"Indonesia, dan negara lain, dapat mencontoh, cara Pemerintah Jerman mengendalikan wabah, yang saya temukan pertama, kesiapan infrastruktur sistem kesehatan. Jerman merupakan salah satu negara di Eropa yang memiliki tempat tidur untuk layanan perawatan intensif terbanyak," kata Arif Havas.
Tidak hanya itu, Jerman juga jadi salah satu negara dengan jumlah rumah sakit dan alat bantu pernapasan terbanyak di Eropa. Setidaknya ada sekitar 28.000 kasur yang tersedia di unit layanan intensif di Jerman dan otoritas setempat menambah sampai 40.000 tempat tidur selama pandemi COVID-19.
Sementara itu, jumlah rumah sakit di Jerman mencapai hampir 1.400 unit. Banyaknya jumlah rumah sakit sempat memicu kritik dari beberapa pihak karena banyak ruang kosong, kata Havas.

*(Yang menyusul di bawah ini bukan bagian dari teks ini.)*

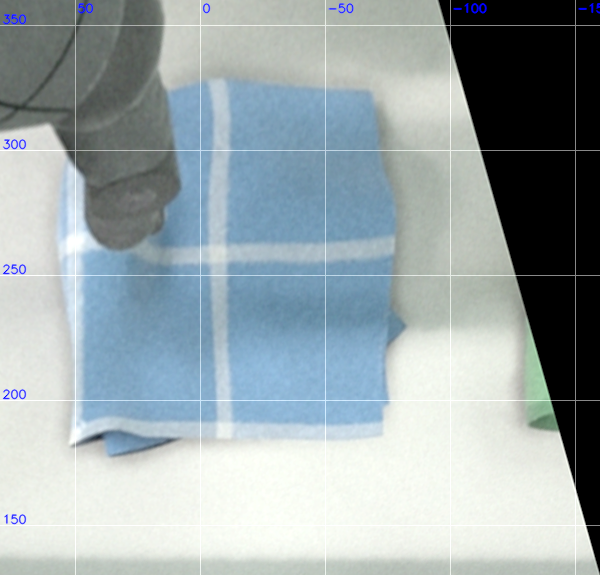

Namun, adanya pandemi membuat kondisi itu jadi faktor yang menguntungkan bagi Jerman untuk cepat merawat pasien COVID-19 dan menekan angka kematian.
"Pembangunan infrastruktur kesehatan yang dilakukan Jerman itu sesuatu yang sebaiknya ditiru banyak negara, termasuk kita di Indonesia," ujar dia.
Tidak hanya itu, Arif Havas berpendapat Pemerintah Jerman cukup tanggap mengendalikan penyebaran virus sehingga dampak wabah dapat cepat terkendali.
"Faktor yang juga penting ada di tingkat kebijakan. Kasus pertama di Jerman ditemukan pada 27 Januari dan tidak lama kemudian tim pengendali virus corona pun langsung dibuat," terang dia.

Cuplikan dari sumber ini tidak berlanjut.